FIGURE 4.

Differential activity of RIG-I motif III mutant reflects endogenous RIG-I signaling. A, luciferase reporter gene assay assessing RIG-I motif III mutant (MIII) reporter gene signaling activity in HeLa, Vero, 2fTGH, HEK293T, and Huh 7.5 cells. Cells were transfected with IFNβ promotor luciferase reporter gene plasmids and expression vectors for RIG-I (wt) or mutant. B and C, titration of RIG-I wild type and RIG-I motif III mutant.
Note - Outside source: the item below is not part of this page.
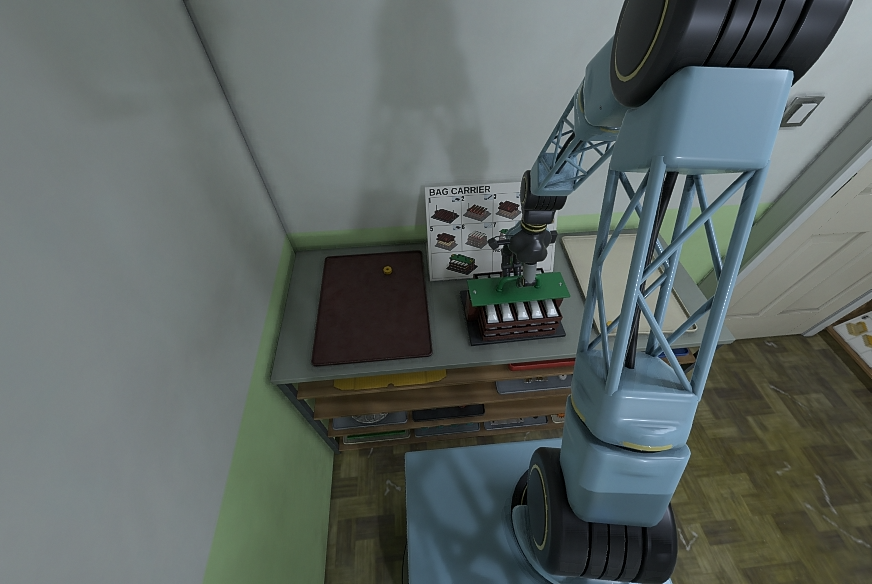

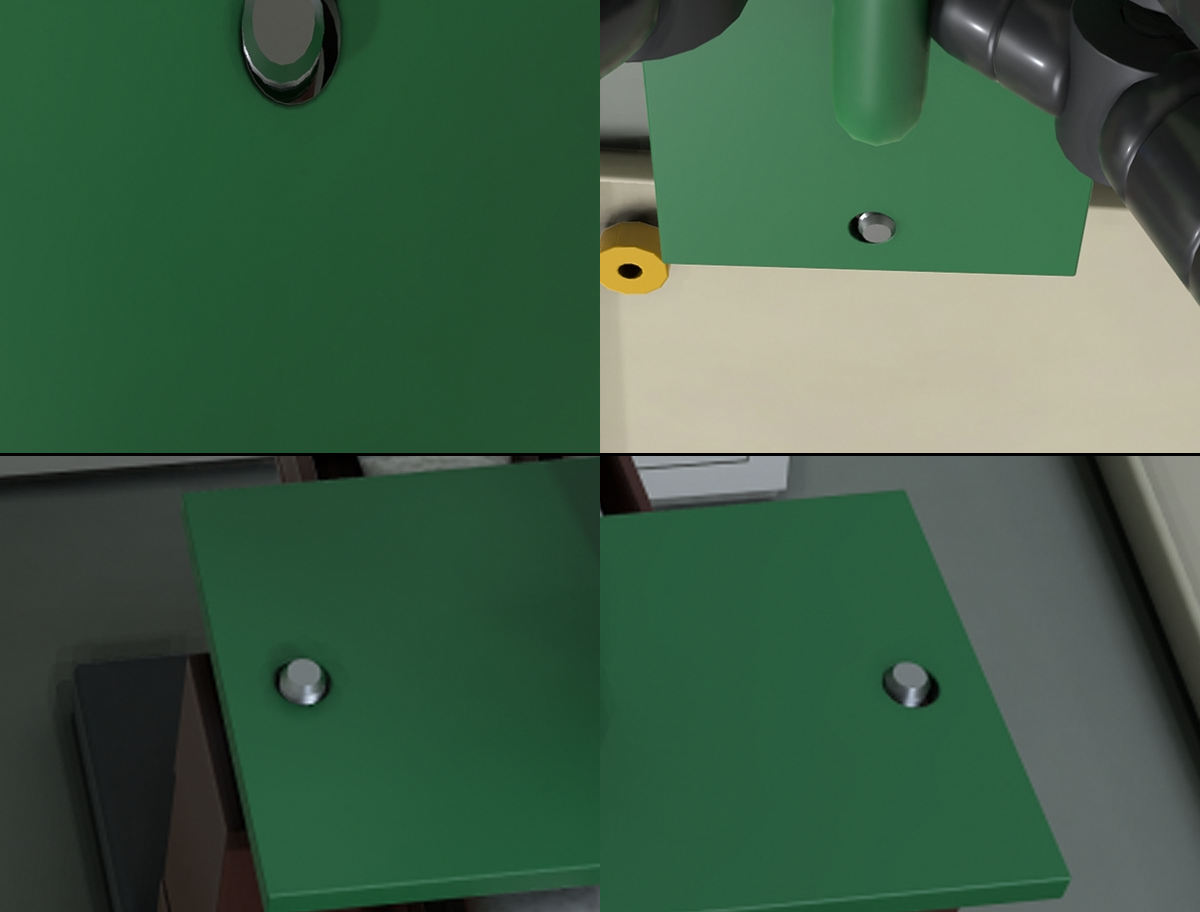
HEK293T cells were transfected with IFNβ reporter gene plasmids, 0.5 μg of RIG-I wild type expression vector, and increasing amounts of RIG-I motif III mutant expression vector (B). 0.5 μg of RIG-I motif III mutant expression vector and increasing amounts of RIG-I wild type expression vector were used in a similar assay (C). Each transfection reaction contained 1.25 μg of total DNA, using empty vector plasmid DNA for all assays. Parallel samples were left unstimulated (white) or infected with 3 × 10⁶ PFU Sendai virus (black), strain Cantell, for 6 h prior to lysis and luciferase assay. Values are normalized to the stimulated wild type sample. Representative data for at least two independent experiments are shown. Error bars depict standard deviation of triplicate samples. Ve, vector control; wt, wild type. D, model scheme summarizing the apparent cross-talk between RIG-I (wt) and RIG-I motif III mutant (MIII) signaling activity when expressed alone (left) in absence (basal) or presence of Sendai virus (SeV), or when co-expressed in a titration experiment (right). Triangles indicate increasing abundance. For further explanation see text.